Нельзя сказать, что поход Константина и его появление в Ломбардии[24]
в начале сентября 312 года были неожиданными для Максенция. Неизбежность войны сознавалась всеми в пределах Римского мира. К ней готовились. Готовился и Максенций, создавая огромную армию. Именно для нее и потребовались те огромные средства, которые август решился получить путем массовых конфискаций, что, в свою очередь, потребовало установления в Италии режима жесткого террора. Террор окончательно рассорил Максенция с римлянами. Средства для создания огромной армии были собраны, но положение внутри Италии оставалось столь взрывоопасным, что весьма ограничило стратегию. Большая часть армии так и осталась в самом Риме и в его окрестностях – только ее присутствие не позволяло вспыхнуть восстанию.Можно быть уверенным, что именно данное обстоятельство определило столь странную дислокацию сил Максенция: его многочисленные легионы ожидали противника в Лациуме[25]

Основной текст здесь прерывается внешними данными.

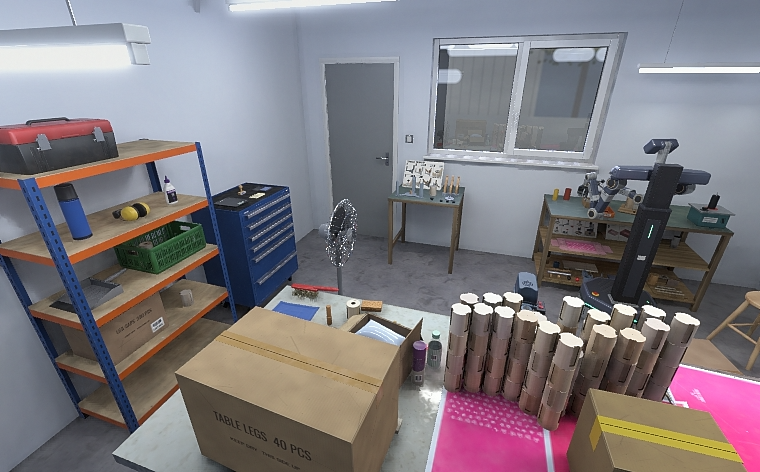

и лишь треть из них, возглавлявшаяся префектом преторианцев Рурицием Помпеяном выдвинулась далеко вперед, в Цизальпинскую Галлию. Было ли в планах Помпеяна перекрытие альпийских перевалов – неизвестно. Во всяком случае, это было первое, что следовало бы сделать. Особенно если учесть, что Константин и Лициний заключили союз и, следовательно, нужно было ожидать вторжения не только армии из Галлии, но и из Паннонии или Иллирии.Римский легион
Более крупным полководцем, чем Константин, на то время слыл Лициний, на счету которого было куда больше побед и имелся богатый опыт в управлении войсками. Он считался грозным противником, особенно если помнить о его суровой непреклонности, упорстве и бесстрашии, а также об авторитете, который он имел в легионах как полководец, вышедший из простых воинов. Этого «апологета воинской простоты», бывало, боялись до ужаса, но в то же время и уважали. Императоры и большие полководцы на то время уже перестали лично участвовать в бою, руководя движениями войск со стороны. Лициний же, не забывая свое солдатское прошлое и следуя примерам военных вождей еще республиканского Рима, сам возглавлял атаки, показывая пример завидного мужества и выдающихся качеств профессионального бойца.

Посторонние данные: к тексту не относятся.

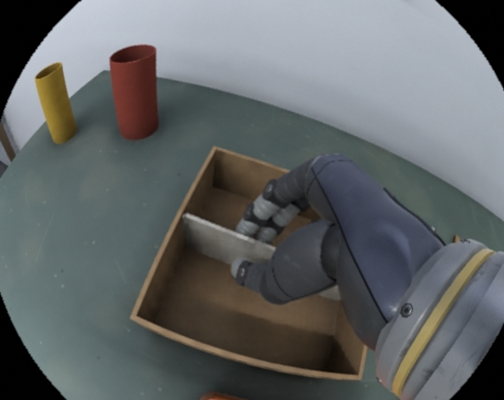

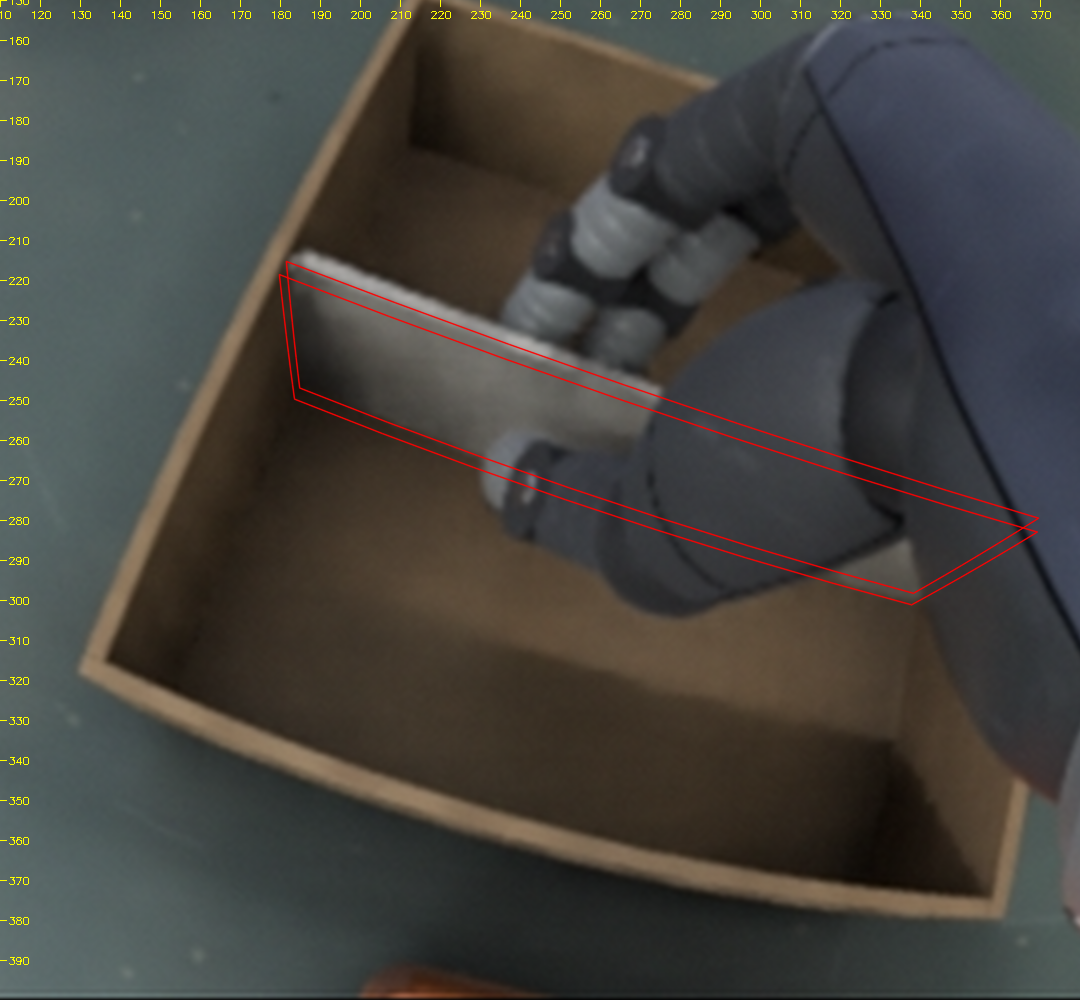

Учитывая, что на дунайской границе в 312 году было затишье, а на рейнской границе было все еще неспокойно, и имея ввиду союз Лициния с Константином (это означало, что значительная часть галльских легионов останется на фронте от Батавии до Аргентората), Помпеяну следовало делать вывод, что основной удар будет нанесен именно легионами Лициния. В свою очередь это значило, что основные военные действия пройдут не в Транспадане (это западная часть Цизальпинской Галлии), а в Венетции (т. е. в восточной ее части).
Кроме того, собственно территориальных споров у Максенция и Константина не было, во всяком случае Максенций никаких деклараций по этому поводу не делал. А вот что касается владений Лициния, здесь Максенций был неосторожен, открыто заявляя свои права на Иллирию. А Иллирия – это сразу две провинции: Паннония и Далмация. Переход их к Максенцию автоматически передал бы в его руки и расположенные западнее приграничные провинции Норик и Реция. Т. о. Максенций собирался забрать у Лициния половину его владений. Понятно, что при неизбежном (на следующем этапе) союзе Максенция и Максимина Дазы у Лициния при одновременной войне на два фронта не оставалось шансов выжить.

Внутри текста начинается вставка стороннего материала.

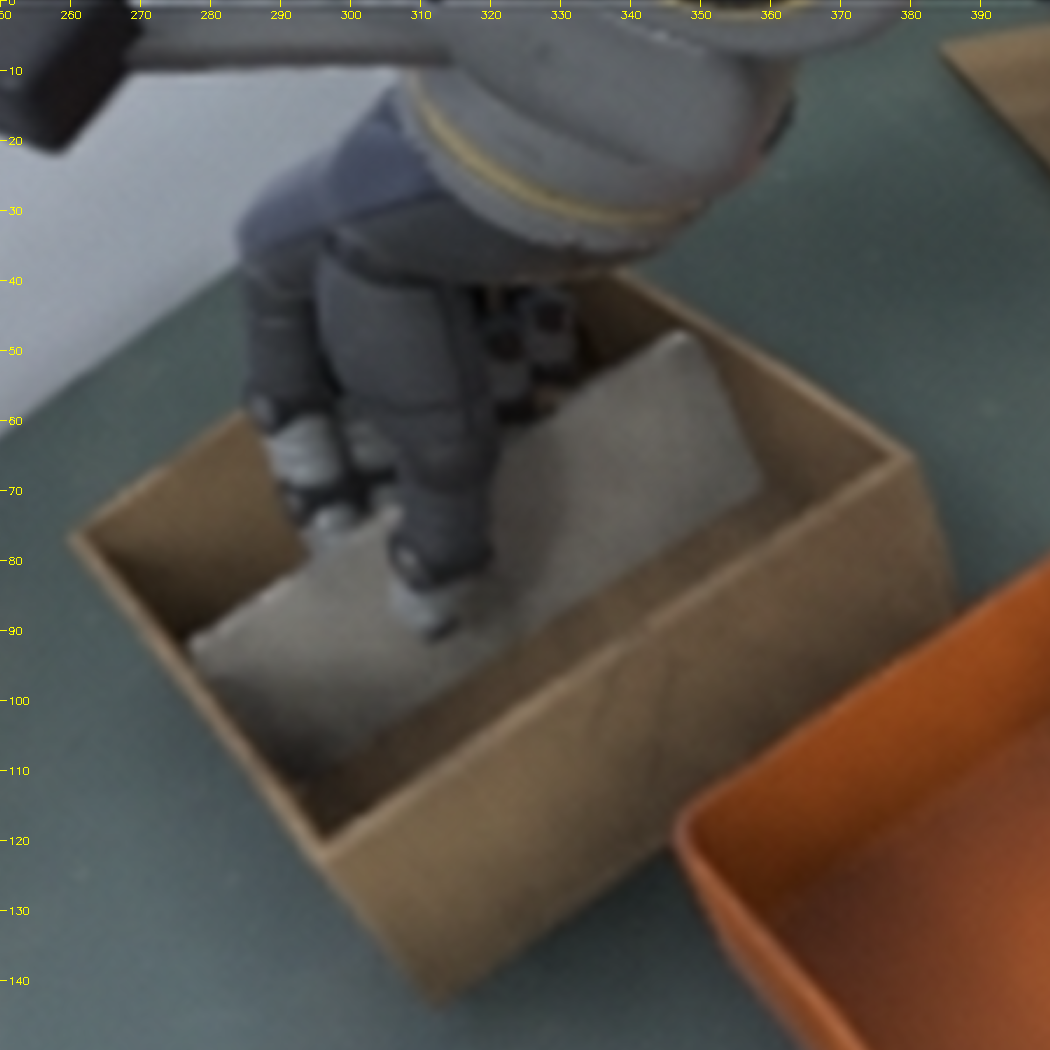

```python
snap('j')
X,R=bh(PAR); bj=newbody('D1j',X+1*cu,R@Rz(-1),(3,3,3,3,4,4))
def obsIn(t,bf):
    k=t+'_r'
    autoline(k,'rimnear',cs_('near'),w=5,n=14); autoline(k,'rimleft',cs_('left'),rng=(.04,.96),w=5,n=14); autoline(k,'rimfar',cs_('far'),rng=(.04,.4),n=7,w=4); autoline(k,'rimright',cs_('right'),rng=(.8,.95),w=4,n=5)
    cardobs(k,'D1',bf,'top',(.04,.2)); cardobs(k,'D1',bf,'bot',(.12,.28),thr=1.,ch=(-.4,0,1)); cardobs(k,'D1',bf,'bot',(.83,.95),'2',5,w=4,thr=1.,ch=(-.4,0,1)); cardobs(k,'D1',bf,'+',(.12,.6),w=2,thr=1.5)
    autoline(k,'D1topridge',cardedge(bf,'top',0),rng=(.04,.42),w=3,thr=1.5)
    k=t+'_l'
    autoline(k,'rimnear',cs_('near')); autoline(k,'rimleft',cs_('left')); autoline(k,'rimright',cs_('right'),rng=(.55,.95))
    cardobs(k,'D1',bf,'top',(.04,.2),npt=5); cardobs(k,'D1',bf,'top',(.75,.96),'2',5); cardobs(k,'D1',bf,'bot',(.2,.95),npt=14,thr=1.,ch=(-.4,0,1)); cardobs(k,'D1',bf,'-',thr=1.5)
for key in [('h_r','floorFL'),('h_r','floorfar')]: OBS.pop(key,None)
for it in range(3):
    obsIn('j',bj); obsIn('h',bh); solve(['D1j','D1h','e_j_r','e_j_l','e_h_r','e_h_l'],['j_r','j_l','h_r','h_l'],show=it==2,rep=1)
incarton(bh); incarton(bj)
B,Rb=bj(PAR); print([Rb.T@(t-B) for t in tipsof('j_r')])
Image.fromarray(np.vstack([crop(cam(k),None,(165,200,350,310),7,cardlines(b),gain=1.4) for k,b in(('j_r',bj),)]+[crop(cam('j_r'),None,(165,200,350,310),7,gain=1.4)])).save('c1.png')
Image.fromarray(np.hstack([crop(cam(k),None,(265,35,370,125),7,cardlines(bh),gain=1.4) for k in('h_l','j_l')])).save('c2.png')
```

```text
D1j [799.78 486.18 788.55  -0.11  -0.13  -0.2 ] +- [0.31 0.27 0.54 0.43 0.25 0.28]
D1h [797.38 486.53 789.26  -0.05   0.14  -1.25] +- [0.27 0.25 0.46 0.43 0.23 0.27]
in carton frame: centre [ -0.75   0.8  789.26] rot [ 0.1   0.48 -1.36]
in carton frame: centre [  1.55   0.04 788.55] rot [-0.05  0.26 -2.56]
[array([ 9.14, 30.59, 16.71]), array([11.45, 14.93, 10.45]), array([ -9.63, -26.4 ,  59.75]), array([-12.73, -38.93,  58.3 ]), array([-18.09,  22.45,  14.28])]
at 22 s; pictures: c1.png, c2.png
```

Константин не должен был решиться взять на себя основное бремя военных действий, не располагая хотя бы равными с Максенцием силами. А таковых сил взять ему было неоткуда. Лициний же такими силами располагал и имел все основания для начала наступления. Вместе с тем, как ни стремительно готовился к войне Константин, как ни пытался он сохранить эту подготовку в тайне, сделать это не удалось. Да, впрочем, и невозможно сконцентрировать пять легионов у северо-западного подножия Альп незаметно. Соответственно, Максенций должен был готовиться к вторжению с двух направлений. Очевидно, Константин также представлял себе военную компанию осени 312 года как совместное вторжение.
О войне на Рейне, где себя так удачно проявил Константин (и эти пять лет были его пока единственным самостоятельным полководческим опытом), известно немного. Но полководческий «почерк» просматривается довольно ясно. Константин предпочитал действовать предельно быстро и решительно, но осторожно, заботясь о безопасности своих тылов и флангов, не растягивая коммуникации, не удаляясь от укреплений, складов и резервов. Он предварял свои действия тщательным сбором и анализом информации, заранее выстраивая план боевых мероприятий и стараясь последовательно его реализовывать. Война с варварами полна неожиданностей и, как следствие, предполагает со стороны римлян ответные импровизации. Но таковой тяги к экспромтам, всегда сопровождаемых риском, у Константина не наблюдалось. Его трудно назвать азартным полководцем, скорее, он был рассудочным стратегом.